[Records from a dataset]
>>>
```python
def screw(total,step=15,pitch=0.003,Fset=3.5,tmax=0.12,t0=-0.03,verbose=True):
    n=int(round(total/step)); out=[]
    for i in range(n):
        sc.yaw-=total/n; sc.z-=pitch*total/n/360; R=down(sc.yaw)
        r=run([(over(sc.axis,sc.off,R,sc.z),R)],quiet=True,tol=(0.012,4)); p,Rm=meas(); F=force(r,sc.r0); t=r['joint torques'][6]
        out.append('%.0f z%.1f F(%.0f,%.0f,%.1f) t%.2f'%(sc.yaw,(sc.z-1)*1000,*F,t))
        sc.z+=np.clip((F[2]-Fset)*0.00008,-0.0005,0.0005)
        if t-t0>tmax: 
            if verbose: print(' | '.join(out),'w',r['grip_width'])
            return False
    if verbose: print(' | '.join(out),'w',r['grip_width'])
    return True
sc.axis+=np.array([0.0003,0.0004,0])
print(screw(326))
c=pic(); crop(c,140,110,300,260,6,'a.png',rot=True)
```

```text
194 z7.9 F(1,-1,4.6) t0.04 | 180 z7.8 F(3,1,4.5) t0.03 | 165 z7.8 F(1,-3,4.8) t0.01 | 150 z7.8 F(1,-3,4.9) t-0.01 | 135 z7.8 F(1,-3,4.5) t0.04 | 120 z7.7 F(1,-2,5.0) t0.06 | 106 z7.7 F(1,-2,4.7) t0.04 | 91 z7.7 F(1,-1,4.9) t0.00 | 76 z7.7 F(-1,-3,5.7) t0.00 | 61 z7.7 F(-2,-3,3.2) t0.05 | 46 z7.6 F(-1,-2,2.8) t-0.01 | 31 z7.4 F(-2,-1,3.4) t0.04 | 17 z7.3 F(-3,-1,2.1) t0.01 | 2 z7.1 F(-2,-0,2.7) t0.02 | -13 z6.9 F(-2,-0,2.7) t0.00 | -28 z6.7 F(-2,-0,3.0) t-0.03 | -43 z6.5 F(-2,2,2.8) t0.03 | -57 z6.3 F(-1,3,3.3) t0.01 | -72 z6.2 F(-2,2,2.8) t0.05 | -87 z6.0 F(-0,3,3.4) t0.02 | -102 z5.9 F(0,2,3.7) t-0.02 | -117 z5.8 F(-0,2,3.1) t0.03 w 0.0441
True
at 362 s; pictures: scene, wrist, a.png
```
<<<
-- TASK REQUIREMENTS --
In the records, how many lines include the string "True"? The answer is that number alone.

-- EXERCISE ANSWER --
5